Cada avilesino gasta una media de 172 litros de agua al día

Cada avilesino gasta una media de 172 litros de agua al día
Valeriano Rey muestra a los visitantes el primer paso en el proceso de depuración, analizar la calidad del agua que llega a la estación . / MARIETA

La mayoría procede del río Narcea y se depura en la estación de La Lleda, que ayer celebró una nueva jornada de puertas abiertas

J. F. GALÁN AVILÉS.

No siempre uno se detiene a pensar el largo curso que sigue el agua antes de salir por el grifo. En el caso de Avilés el 80% procede del Narcea y en menor medida del río La Magdalena, y el 20 % restante o bien del Consorcio para el Abastecimiento de Agua y Saneamiento del Principado (Cadasa) o de la fuente de La Fervencia, en Romadorio (Castrillón). A excepción de la de Cadasa, que ya la sirve apta para el consumo humano, en su mayoría canalizada desde el embalse de Tanes, se depura en la estación de tratamiento de agua potable de La Lleda, una moderna instalación gestionada por Aguas de Avilés, la empresa mixta adjudicataria del abastecimiento y el saneamiento.

Desde allí se vierten a la red unos 6,3 millones de metros cúbicos al año, volumen que descontando pérdidas -apenas un 20%, lo que significa una alta tasa de aprovechamiento- arroja una media de 172 litros por habitante y día. La cifra incluye la de uso industrial a excepción de la de ArcelorMittal, que tiene su propia red, y mantiene una tímida tendencia a la baja iniciada años atrás.

La estación de La Lleda abrió ayer sus puertas al público en conmemoración del Día Mundial del Agua, instaurado en 1993 con el fin de hacer ver que sin agua no hay vida y de concienciar de la importancia que tiene usarla de modo racional.

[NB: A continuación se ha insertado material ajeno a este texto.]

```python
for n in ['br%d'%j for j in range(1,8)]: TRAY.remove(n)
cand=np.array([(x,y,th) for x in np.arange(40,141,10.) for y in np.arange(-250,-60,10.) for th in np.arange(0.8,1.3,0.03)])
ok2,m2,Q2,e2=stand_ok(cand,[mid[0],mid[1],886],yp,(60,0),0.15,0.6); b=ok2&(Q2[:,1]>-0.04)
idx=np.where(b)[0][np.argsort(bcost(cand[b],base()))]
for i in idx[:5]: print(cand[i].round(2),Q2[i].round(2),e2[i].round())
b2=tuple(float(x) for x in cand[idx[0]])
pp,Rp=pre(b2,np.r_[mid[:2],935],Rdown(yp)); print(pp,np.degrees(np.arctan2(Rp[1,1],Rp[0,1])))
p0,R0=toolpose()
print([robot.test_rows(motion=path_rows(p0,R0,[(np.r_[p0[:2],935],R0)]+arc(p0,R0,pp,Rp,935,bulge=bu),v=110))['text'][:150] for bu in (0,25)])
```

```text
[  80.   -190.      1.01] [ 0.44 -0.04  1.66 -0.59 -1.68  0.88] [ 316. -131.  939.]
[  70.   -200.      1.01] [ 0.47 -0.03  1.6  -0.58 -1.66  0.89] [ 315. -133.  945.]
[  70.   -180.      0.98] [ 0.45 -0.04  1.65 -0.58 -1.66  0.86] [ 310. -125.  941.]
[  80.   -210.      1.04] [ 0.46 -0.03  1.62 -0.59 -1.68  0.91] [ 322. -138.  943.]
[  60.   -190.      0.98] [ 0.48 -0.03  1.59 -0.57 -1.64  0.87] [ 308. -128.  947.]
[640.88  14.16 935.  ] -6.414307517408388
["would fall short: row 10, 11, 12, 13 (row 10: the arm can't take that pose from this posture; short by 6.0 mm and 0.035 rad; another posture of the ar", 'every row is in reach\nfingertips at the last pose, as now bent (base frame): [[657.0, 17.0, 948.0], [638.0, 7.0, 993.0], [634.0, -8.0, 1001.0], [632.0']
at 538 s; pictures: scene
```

La del Narcea llega a través del el canal homónimo, inaugurado 1965 y propiedad de ArcelorMittal, que cobra un canon a los ayuntamientos beneficiarios. La toma está en Quinzanas. La del río La Magdalena se bombea en una estación próxima al pabellón de congresos y exposiciones homónimo y se mezcla con la del Narcea antes de entrar en la estación.

La planta es simétrica, dos sistemas idénticos pero independientes que garantizan el suministro en caso de avería en una de las dos partes.

Valeriano Rey, director técnico de Aguas de Avilés, explicó el proceso. En primer lugar se analiza diariamente para determinar la cantidad de productos químicos que precisa en función de su turbiedad. Después pasa por una reja de desbaste, un decantador, unos filtros de arena de sílice y finalmente se conduce a los depósitos, de 25.000 y 15.000 metros cúbicos, que hay en la propia estación y a otros seis de menor capacidad ubicados en distintos puntos del municipio.

Rey puso el acento en la calidad del agua de Avilés, «muy alta», en su precio, «mil veces menos que la envasada» y en la huella hídrica, el volumen total de agua dulce usado para producir bienes y servicios o consumidos por un individuo o comunidad. «El agua está detrás de todo, sin agua no hay nada», concienció a los visitantes, entre los que se encontraban un grupo de escolares.